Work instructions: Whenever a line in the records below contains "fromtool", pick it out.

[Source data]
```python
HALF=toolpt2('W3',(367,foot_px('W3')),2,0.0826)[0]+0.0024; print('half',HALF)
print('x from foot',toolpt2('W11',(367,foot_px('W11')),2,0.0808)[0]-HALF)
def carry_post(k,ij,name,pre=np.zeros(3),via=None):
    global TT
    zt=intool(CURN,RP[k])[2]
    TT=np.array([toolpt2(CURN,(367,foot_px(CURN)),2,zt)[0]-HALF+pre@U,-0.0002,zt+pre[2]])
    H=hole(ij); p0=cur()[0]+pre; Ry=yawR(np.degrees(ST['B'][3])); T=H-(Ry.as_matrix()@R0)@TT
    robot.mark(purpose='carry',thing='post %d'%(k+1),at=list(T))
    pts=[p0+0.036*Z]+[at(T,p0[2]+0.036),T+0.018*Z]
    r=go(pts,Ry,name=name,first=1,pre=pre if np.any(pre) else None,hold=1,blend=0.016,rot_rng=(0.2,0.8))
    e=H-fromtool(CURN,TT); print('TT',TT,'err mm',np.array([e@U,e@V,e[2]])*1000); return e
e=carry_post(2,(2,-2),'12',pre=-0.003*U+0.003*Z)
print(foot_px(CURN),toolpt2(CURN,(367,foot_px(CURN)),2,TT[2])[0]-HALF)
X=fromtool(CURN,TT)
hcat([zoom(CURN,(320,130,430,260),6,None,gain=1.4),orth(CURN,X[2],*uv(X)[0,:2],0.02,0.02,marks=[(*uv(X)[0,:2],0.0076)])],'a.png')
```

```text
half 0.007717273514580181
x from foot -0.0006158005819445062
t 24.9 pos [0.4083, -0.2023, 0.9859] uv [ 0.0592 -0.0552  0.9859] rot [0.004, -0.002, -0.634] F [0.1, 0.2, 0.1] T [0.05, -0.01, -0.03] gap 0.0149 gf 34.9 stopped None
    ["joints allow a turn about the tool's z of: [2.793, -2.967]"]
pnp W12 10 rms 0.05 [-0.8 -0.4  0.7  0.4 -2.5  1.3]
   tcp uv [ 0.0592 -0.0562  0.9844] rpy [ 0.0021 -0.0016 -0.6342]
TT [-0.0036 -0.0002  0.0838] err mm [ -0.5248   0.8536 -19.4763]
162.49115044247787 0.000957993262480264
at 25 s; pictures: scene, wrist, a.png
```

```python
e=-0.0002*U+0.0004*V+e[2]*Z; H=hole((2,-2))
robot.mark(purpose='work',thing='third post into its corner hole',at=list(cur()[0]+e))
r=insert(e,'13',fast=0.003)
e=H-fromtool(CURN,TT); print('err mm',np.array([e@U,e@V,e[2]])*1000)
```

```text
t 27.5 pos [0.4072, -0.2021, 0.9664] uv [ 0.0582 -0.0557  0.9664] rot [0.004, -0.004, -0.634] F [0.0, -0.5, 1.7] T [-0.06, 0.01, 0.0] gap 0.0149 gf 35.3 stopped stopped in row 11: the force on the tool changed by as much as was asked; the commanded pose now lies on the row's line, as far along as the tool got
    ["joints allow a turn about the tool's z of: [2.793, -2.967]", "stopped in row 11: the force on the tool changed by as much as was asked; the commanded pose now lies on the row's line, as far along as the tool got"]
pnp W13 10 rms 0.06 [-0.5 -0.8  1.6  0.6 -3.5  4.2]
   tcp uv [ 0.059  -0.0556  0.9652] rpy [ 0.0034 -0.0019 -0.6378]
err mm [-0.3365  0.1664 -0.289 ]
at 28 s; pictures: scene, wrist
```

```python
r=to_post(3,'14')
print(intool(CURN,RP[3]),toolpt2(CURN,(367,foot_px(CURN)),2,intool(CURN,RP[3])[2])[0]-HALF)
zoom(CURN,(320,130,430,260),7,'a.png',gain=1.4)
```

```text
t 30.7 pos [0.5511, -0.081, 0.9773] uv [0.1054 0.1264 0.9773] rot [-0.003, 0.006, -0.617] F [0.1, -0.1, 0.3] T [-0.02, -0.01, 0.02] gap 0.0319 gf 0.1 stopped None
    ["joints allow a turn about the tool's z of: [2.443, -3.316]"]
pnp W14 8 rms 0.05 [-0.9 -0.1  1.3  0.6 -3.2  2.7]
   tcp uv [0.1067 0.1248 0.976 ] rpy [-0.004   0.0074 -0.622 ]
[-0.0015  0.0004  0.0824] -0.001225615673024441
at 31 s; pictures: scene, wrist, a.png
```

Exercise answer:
    e=H-fromtool(CURN,TT); print('TT',TT,'err mm',np.array([e@U,e@V,e[2]])*1000); return e
X=fromtool(CURN,TT)
e=H-fromtool(CURN,TT); print('err mm',np.array([e@U,e@V,e[2]])*1000)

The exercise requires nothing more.